The memory hierarchy includes global memory, texture memory, constant memory, shared memory and local memory. The first three are located in the global GPU, the application can access at any time, the global memory can be read and written, the texture memory needs to be read and written through the texture object, and the constant memory is often used to cache frequently accessed constants to reduce the number of requests; shared memory is On-chip, exists in each thread block, can be statically allocated in the kernel function or dynamically allocated in the execution configuration (<<<>>>) of the kernel function, the life cycle is the same as the thread block; local memory is located in each Within the thread, the access speed is the fastest, and the life cycle is the same as that of the thread.

The heterogeneous programming part explains the relationship between host code and device code, host memory and video memory. Before executing the kernel function, generally speaking, we have to copy the input data from the memory to the video memory, and copy the result back after calling the kernel function, because the memory and the video memory are independent of each other and invisible.

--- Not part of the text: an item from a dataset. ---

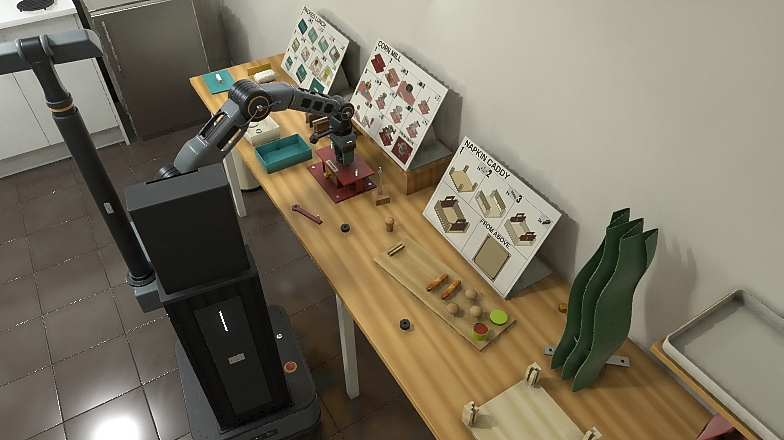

Replication can be synchronous or asynchronous, and asynchronous requires calling a synchronous function to synchronize. But if you use managed memory, you don't need to explicitly migrate the data.

The computing power is the version identification of the stream processor (or graphics card). Obviously, different major versions have different hardware features and resource limitations. The differences between different minor versions are smaller, at least the core architecture is the same. We should also pay attention to the architecture names of devices with different major versions (for example, Volta corresponds to 7.X devices) to avoid that we can't correspond to other documents.

Starting from the next chapter, we will introduce the programming interface in detail , which is the main force of this document, and there will be more content.